The proposed rule addresses, among other things, who must report beneficial ownership information, when they must report, and what information they must provide. Collecting this information and providing access to law enforcement, financial institutions, and other authorized users will diminish the ability of malign actors to hide, move, and enjoy the proceeds of illicit activities. The proposed rule also reflects stated concerns in the newly released U.S. Government Strategy on Countering Corruption, which addresses the money laundering risks posed by anonymous shell companies as well as the need to protect the international financial system from abuse by corrupt and other illicit actors. It is also consistent with the efforts of the Financial Action Task Force and G7 and G20 leaders to curtail the ability of illicit actors to hide wealth behind anonymous shell companies.

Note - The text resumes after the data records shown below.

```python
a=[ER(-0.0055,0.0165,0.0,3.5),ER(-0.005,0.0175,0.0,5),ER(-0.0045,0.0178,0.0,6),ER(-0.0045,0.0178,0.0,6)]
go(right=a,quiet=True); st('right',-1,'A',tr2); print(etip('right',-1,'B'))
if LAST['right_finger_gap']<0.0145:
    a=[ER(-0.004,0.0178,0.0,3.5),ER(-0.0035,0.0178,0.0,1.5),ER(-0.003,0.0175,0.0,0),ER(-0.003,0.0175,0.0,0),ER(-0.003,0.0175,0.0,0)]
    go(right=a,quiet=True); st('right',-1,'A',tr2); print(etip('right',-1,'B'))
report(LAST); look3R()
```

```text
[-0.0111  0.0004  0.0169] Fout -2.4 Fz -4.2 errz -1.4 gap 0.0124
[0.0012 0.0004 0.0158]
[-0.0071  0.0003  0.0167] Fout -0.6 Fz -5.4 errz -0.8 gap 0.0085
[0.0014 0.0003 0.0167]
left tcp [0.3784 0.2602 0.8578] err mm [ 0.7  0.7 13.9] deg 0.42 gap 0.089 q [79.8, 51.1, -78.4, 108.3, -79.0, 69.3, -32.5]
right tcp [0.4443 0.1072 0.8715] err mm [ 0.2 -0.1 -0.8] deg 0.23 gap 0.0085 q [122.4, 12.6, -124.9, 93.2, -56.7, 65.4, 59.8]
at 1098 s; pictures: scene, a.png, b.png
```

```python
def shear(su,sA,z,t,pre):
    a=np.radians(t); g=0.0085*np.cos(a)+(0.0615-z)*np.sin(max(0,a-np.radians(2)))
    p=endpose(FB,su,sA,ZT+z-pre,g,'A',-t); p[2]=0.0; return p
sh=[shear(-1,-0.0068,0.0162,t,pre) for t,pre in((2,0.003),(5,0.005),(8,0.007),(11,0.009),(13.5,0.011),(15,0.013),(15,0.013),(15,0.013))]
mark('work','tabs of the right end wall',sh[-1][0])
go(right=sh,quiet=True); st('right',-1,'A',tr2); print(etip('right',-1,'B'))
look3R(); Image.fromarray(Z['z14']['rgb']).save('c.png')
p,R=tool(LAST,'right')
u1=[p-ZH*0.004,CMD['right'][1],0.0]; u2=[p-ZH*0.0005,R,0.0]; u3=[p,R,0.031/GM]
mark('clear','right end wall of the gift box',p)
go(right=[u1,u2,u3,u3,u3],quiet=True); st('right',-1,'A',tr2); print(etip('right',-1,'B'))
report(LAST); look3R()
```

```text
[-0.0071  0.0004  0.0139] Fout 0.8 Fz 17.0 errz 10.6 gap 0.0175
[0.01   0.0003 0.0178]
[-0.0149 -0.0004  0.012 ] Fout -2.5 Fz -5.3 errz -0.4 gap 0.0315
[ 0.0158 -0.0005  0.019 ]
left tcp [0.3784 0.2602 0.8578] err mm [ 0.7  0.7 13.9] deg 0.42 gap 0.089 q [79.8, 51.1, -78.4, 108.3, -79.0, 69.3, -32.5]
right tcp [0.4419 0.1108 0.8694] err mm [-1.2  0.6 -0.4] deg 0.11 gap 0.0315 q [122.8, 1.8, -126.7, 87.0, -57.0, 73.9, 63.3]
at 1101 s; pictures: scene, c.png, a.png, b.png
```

FinCEN will engage in additional rulemakings to (1) establish rules for who may access BOI, for what purposes, and what safeguards will be required to ensure that the information is secured and protected; and (2) revise FinCEN’s customer due diligence rule following the promulgation of the BOI reporting final rule. In addition, FinCEN is developing the infrastructure to administer these requirements, such as the beneficial ownership information technology system.

The proposal was published on December 8, 2021, in the Federal Register, with comments due by February 7, 2022.